Agostino Depretis: un “figlio” illustre dell’Oltrepò

Agostino Depretis, oppure De Pretis, nacque a Cascina Bella, una frazione dell’odierno comune di Mezzana Corti Rabattone presso Bressana Bottarone, il 31 gennaio 1813 e morì a Stradella il 29 luglio 1887.
Fu un famoso politico italiano in quanto ricoprì la carica di Ministro dei  Lavori pubblici(1862), di ministro della Marina (186-1867), delle Finanze (1867) e otto volte presidente del Consiglio dei Ministri del Regno d’Italia dal 1876 al 1887, anno della sua morte.
Durante i governi da lui presieduti ricoprì anche la carica di Ministro degli Esteri, dell’Interno, delle Finanze e dei Lavori pubblici.
Fu esponente moderato della Sinistra storica, della quale divenne il capo nel1873 alla morte di Urbano Rattazzi.
All’interno del suo schieramento fu antagonista di Francesco Crispi ( che gli successe alla guida del governo al momento della sua morte), di Giovanni Nicotera e Benedetto Cairoli.
Nel 1876 guidò il primo governo della storia del Regno d’Italia formato da soli politici di sinistra.
Tale esecutivo varò la riforma scolastica che introdusse l’istruzione obbligatoria, laica e gratuita per tutti i bambini dai 6 ai 9 anni.
Di orientamento filofrancese, per rompere l’isolamento dell’Italia accettò nel 1882 la Triplice Alleanza con Germania e Austria, per la quale ottenne una formula assolutamente difensiva.
Lo stesso anno portò a termine la riforma elettorale che fece salire gli aventi diritto al voto dal 2 al 7% della popolazione.
Fu il fautore del “trasformismo”, un progetto politico che prevedeva il coinvolgimento di tutti i deputati nell’appoggio ad un governo progressista prescindendo dall’appartenza ai diversi e tradizionali schieramenti politici di appartenenza, la cui esistenza era considerata superata da Depretis.
In questo progetto fu appoggiato dall’allora capo della Destra storica, Marco Minghetti.
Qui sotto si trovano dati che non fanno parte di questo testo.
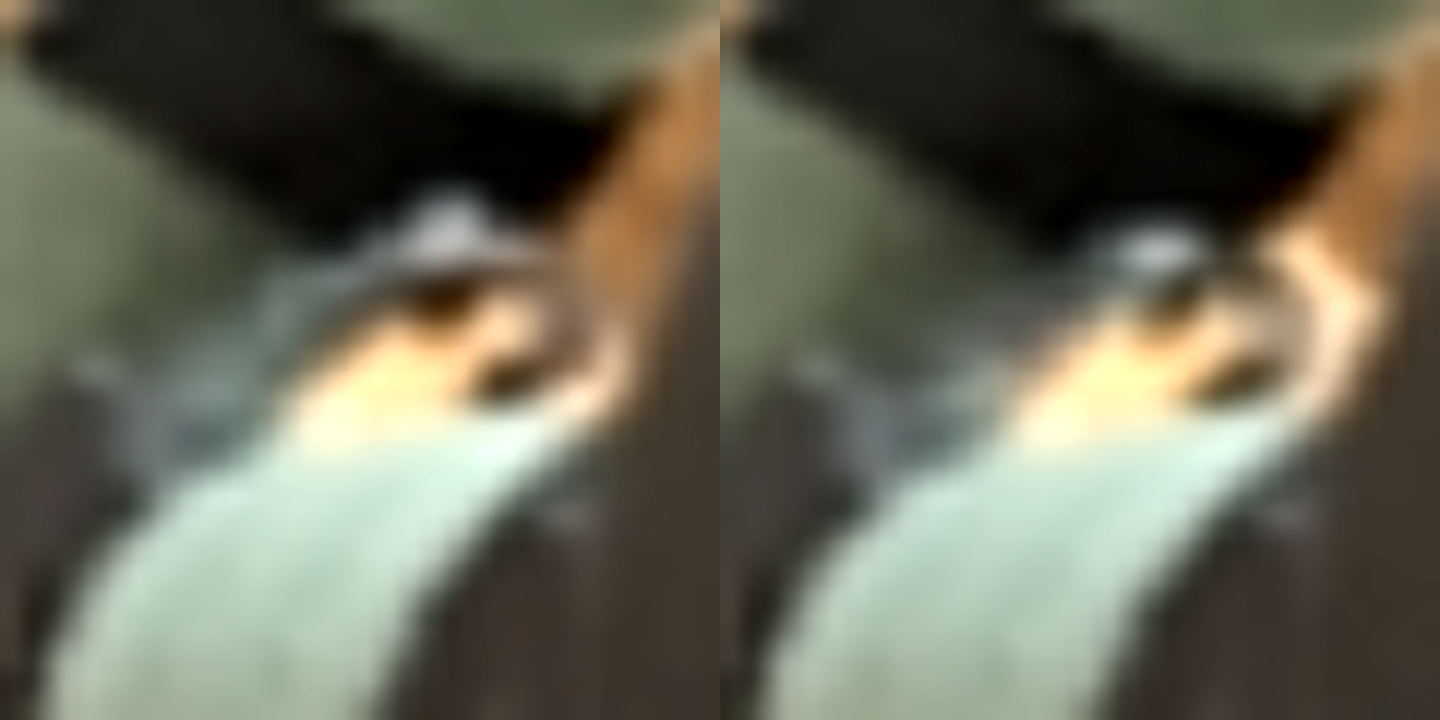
I governi trasformisti così costituiti portarono alla definitiva e totale abolizione della tassa sul macinato, introdussero le tariffe doganali favorendo l’industria(soprattutto settentrionale) e favorirono l’espansionismo italiano in Africa.
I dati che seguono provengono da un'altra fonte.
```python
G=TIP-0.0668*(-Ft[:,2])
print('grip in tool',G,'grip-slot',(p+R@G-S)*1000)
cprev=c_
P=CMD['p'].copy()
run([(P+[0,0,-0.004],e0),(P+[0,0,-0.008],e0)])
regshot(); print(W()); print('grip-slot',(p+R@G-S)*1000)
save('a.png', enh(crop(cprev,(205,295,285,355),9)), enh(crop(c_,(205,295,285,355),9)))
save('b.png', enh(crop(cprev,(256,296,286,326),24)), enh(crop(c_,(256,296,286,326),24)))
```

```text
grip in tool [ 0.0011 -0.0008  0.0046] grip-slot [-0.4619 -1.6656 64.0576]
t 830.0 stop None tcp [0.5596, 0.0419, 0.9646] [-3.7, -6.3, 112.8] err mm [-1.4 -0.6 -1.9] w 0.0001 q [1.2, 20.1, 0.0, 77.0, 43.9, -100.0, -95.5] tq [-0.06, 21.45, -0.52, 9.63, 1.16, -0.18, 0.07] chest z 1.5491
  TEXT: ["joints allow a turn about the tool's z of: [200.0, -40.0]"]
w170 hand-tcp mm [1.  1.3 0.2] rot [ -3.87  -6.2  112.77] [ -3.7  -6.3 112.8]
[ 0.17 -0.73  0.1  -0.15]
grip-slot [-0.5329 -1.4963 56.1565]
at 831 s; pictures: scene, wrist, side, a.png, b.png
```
Il trasformismo, tuttavia, contribuì all’aumento delle spese statali e ridusse il potere di controllo del Parlamento.
A causa di un grave problema di gotta, fu costretto nel 1887 a dare le dimissioni dalla guida dell’esecutivo e si ritirò a Stradella a vita privata ove morì all’età di 74 anni.
Dopo i funerali, il suo corpo fu sepolto presso il cimitero del suo paese d’origine.
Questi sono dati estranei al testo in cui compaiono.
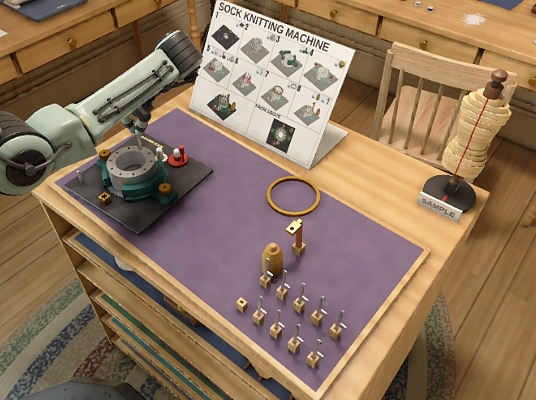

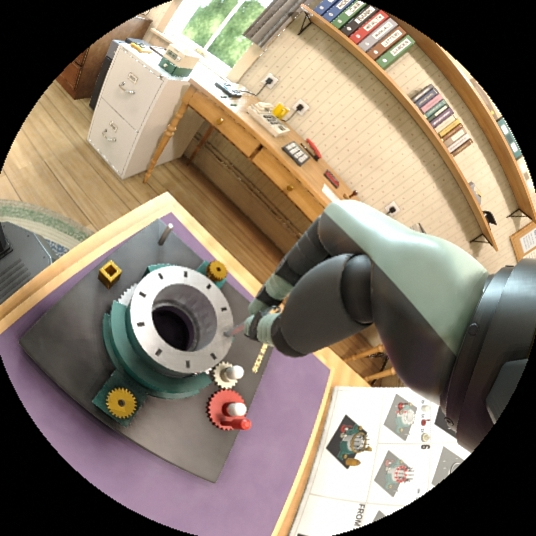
Depretis fu affiliato alla massoneria del quale divenne Gran Maestro e successivamente ricoprì il 33simo grado del rito scozzese antico ed accettato finendo per fare parte del Consiglio Supremo del rito scozzese. Il 29 luglio 1887, giorno dei suoi funerali, lo stendardo dell’Ordine apparve abbrunato alla sede del Grande Oriente d’Italia a Palazzo Quirini ed ancora oggi esiste a Voghera una Loggia intitolata a Depretis.